Our funds may not have the resources or ability to make additional investments in our investee companies.

After an initial investment in an investee company, our funds may be called upon from time to time to provide additional funds to such company or have the opportunity to increase their investment through the exercise of a warrant or other right to purchase common stock. There is no assurance that the applicable fund will make, or will have sufficient resources to make, follow-on investments. Even if such fund has sufficient capital to make a desired follow-on investment, we may elect not to make a follow-on investment because we may not want to increase our level of risk, we prefer other opportunities or we are limited in our ability to do so by compliance with BDC requirements or maintaining RIC status, if applicable. Any decisions not to make a follow-on investment or any inability on our part to make such an investment may have a negative impact on an investee company in need of such an investment, may result in a missed opportunity for us to increase our participation in a successful operation or may reduce the expected return on the investment.

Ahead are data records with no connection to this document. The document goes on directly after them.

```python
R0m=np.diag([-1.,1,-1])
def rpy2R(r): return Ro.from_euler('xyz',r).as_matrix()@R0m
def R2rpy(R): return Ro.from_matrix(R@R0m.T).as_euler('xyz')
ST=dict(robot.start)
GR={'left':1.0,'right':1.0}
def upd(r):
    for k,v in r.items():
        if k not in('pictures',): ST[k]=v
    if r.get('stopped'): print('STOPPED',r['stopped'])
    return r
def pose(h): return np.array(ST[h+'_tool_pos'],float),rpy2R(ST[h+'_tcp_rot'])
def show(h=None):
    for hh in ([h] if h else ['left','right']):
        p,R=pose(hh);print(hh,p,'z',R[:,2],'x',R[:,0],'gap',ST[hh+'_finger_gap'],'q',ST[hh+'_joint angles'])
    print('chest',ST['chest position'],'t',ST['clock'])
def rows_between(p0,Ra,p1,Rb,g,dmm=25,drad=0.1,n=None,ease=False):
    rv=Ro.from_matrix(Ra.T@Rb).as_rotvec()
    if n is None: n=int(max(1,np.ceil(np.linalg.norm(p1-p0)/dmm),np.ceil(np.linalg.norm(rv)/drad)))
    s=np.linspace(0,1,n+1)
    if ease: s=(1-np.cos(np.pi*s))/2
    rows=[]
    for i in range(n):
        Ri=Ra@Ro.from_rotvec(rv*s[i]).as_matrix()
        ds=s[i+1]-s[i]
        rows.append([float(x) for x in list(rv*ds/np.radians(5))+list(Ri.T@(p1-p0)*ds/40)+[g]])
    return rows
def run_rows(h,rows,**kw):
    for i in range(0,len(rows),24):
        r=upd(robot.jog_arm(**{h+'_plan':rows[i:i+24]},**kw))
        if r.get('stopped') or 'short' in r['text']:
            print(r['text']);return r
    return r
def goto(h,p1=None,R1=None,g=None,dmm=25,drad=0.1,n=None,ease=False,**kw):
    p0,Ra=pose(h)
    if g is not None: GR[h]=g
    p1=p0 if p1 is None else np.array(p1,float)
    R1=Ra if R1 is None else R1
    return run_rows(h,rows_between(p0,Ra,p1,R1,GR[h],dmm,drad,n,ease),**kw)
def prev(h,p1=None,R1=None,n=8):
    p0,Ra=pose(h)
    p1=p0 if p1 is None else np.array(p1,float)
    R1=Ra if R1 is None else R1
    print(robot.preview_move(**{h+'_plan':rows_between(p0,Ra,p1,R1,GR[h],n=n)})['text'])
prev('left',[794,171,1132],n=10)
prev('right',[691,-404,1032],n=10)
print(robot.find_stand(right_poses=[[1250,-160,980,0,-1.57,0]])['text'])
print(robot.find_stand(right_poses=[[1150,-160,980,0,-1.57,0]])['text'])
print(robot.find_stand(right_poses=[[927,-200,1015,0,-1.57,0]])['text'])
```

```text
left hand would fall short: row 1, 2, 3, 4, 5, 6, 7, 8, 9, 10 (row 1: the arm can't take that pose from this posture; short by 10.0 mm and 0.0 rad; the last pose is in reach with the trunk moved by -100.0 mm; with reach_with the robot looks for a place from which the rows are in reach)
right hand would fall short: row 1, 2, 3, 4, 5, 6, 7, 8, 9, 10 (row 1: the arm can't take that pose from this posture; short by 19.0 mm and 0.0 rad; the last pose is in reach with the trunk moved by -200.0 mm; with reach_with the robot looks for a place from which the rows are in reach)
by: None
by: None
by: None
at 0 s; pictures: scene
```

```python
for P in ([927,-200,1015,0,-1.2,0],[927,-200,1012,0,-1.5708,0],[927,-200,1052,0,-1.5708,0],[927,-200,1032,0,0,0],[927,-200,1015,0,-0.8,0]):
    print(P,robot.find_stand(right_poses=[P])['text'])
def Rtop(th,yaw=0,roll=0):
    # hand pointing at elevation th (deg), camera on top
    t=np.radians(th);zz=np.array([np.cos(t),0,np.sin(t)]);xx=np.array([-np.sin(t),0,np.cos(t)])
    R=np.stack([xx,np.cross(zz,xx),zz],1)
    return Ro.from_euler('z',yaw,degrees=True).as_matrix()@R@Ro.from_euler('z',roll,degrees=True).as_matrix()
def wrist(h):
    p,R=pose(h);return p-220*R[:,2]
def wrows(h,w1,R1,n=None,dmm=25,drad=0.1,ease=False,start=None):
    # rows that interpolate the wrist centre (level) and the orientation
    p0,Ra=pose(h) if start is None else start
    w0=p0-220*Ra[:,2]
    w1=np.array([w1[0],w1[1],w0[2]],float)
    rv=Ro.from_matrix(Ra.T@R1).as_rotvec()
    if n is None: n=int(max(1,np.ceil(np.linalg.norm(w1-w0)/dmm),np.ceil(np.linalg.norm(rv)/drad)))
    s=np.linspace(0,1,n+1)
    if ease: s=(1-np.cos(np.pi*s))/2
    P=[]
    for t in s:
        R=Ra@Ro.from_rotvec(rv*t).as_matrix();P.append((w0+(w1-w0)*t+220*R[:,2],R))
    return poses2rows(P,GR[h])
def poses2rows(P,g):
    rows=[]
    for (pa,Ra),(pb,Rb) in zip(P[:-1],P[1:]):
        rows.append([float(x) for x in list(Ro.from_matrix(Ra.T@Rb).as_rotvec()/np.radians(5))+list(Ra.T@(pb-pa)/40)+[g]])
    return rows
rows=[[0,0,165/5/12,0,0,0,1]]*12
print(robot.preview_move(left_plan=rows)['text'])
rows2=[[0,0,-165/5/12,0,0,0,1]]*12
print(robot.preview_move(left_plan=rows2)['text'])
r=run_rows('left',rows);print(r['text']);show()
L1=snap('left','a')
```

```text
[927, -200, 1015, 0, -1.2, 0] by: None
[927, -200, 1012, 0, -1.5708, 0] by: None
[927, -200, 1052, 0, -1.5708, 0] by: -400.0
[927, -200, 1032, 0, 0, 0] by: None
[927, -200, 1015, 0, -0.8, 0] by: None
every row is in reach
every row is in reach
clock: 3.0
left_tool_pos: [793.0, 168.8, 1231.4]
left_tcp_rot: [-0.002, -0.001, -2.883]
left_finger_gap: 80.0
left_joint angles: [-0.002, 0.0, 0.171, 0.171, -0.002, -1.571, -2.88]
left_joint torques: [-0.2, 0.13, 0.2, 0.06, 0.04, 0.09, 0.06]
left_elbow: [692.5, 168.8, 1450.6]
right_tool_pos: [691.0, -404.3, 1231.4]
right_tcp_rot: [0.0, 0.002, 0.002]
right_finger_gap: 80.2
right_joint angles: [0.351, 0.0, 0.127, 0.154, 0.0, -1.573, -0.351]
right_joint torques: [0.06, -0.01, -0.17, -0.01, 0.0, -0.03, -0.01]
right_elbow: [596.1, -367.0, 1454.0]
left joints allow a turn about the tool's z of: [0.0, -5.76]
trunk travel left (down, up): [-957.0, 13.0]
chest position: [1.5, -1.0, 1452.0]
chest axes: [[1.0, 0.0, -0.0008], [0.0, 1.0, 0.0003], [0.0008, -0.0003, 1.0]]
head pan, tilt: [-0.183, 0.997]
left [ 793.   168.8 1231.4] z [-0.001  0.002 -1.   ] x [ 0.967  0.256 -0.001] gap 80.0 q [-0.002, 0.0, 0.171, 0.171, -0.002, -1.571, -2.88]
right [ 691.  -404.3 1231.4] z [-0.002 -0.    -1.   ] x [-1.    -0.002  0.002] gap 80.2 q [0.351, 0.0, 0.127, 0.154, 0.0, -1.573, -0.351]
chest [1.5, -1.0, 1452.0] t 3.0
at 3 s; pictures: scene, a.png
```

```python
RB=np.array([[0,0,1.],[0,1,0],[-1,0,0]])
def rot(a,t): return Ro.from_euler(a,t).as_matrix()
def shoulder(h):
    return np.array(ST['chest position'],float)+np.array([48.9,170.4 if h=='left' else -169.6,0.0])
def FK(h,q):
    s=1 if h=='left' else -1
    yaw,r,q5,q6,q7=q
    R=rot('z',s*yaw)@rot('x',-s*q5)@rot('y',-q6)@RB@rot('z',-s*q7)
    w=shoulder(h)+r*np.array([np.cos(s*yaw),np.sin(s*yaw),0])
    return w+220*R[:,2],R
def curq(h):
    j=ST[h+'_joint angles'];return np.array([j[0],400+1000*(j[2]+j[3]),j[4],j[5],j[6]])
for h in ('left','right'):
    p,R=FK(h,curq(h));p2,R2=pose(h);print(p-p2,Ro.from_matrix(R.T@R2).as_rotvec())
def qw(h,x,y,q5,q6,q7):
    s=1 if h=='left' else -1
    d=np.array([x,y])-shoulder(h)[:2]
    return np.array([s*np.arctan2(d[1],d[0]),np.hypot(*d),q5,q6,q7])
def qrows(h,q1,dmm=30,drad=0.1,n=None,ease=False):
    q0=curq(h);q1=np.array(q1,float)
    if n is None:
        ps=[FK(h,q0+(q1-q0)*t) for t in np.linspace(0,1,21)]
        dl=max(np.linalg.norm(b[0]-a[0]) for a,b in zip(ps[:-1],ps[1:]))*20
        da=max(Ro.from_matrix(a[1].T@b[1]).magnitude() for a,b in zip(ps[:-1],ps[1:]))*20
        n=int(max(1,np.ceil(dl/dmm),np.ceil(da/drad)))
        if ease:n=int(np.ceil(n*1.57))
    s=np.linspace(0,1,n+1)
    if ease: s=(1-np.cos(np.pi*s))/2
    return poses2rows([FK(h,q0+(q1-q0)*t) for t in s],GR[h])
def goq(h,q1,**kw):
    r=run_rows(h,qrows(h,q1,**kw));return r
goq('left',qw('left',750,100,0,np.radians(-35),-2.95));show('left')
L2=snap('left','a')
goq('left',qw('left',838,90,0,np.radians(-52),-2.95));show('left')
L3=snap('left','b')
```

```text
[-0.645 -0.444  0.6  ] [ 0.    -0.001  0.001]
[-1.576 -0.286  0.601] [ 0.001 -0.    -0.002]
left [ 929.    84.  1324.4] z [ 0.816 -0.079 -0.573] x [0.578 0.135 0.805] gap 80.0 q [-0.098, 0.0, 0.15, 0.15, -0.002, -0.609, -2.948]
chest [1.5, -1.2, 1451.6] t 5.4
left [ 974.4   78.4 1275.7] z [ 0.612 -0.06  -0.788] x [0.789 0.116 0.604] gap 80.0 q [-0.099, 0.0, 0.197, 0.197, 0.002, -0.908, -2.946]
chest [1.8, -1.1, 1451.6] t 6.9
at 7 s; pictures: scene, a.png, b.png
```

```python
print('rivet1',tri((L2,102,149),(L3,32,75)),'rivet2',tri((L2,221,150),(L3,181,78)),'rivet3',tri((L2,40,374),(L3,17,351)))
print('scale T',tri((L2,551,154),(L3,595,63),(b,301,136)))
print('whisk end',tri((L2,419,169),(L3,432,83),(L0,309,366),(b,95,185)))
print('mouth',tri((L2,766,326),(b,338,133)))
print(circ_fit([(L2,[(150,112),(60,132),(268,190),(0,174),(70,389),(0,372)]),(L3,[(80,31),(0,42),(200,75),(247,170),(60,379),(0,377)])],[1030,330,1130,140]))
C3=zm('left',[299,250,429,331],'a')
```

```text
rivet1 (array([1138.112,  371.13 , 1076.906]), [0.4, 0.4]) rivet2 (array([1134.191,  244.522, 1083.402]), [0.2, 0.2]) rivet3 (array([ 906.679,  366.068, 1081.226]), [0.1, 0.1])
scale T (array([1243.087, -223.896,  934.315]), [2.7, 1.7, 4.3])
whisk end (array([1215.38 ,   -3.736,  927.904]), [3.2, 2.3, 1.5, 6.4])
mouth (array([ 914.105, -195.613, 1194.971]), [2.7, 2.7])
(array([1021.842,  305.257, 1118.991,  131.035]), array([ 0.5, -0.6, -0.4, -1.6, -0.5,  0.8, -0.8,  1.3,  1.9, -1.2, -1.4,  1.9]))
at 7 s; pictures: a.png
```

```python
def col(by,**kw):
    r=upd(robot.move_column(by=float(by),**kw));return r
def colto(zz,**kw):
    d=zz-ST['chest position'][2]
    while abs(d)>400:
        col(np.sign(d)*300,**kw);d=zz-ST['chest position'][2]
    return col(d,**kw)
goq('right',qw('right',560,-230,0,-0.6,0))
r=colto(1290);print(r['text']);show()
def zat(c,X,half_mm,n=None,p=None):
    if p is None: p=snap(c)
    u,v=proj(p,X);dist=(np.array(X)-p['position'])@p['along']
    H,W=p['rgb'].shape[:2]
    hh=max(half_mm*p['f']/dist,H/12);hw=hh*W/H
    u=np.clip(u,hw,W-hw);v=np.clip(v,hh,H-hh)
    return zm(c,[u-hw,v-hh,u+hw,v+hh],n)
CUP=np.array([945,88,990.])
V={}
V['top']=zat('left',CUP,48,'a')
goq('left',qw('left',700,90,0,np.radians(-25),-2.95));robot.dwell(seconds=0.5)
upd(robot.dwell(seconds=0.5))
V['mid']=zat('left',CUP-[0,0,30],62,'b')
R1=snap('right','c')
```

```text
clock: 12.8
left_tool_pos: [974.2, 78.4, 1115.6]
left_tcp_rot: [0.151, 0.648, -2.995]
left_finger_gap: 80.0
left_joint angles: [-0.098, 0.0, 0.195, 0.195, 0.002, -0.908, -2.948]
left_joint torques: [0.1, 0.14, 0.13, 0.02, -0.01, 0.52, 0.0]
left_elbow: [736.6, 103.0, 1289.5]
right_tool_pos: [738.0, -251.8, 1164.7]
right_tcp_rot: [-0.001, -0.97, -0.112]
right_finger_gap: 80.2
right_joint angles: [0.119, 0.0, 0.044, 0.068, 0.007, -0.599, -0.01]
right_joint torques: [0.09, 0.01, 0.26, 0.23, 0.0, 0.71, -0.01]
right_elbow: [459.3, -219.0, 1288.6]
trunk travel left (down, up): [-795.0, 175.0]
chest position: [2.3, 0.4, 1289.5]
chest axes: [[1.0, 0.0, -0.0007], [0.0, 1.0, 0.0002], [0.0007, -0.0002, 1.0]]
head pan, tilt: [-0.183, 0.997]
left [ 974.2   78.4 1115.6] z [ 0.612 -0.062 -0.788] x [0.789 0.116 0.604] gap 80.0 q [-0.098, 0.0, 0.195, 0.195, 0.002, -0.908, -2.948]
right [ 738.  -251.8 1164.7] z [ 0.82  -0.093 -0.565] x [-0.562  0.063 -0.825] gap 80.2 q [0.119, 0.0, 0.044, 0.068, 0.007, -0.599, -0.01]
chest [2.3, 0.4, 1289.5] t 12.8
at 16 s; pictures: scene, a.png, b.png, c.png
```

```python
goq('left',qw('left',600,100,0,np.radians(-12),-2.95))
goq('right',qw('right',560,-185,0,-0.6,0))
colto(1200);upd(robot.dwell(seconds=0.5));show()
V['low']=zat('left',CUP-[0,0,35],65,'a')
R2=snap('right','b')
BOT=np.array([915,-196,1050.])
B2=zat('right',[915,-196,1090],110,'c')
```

Economic recessions or downturns could impair our investee companies and harm our operating results.

Many of our investee companies are susceptible to economic slowdowns or recessions and may be unable to repay our funds’ debt investments during these periods. Therefore, our funds’ non-performing assets are likely to increase, and the value of our funds’ portfolios are likely to decrease during these periods. Adverse economic conditions may also decrease the value of any collateral securing our senior secured or second lien secured debt. A severe recession may further decrease the value of such collateral and result in losses of value in such portfolios. Unfavorable economic conditions also could increase our funding costs, limit our access to the capital markets or result in a decision by lenders not to extend credit to us on terms we deem acceptable. Occurrence of any of these events could materially and adversely affect our business and results of operations.

A covenant breach by our investee companies may harm our operating results.

An investee company’s failure to satisfy financial or operating covenants imposed by us or other lenders could lead to defaults and, potentially, termination of its debt and foreclosure on its secured assets, which could trigger cross-defaults under other agreements and jeopardize an investee company’s ability to meet its obligations under the debt or equity instruments that our funds hold. Our funds may incur expenses to the extent necessary to seek recovery upon default or to negotiate new terms, which may include the waiver of certain financial covenants, with a defaulting investee company. To the extent our funds incur additional costs and/or do not recover their investments in investee companies, we may earn reduced management and incentive fees, which may adversely affect our results of operations.

The investment management business is competitive.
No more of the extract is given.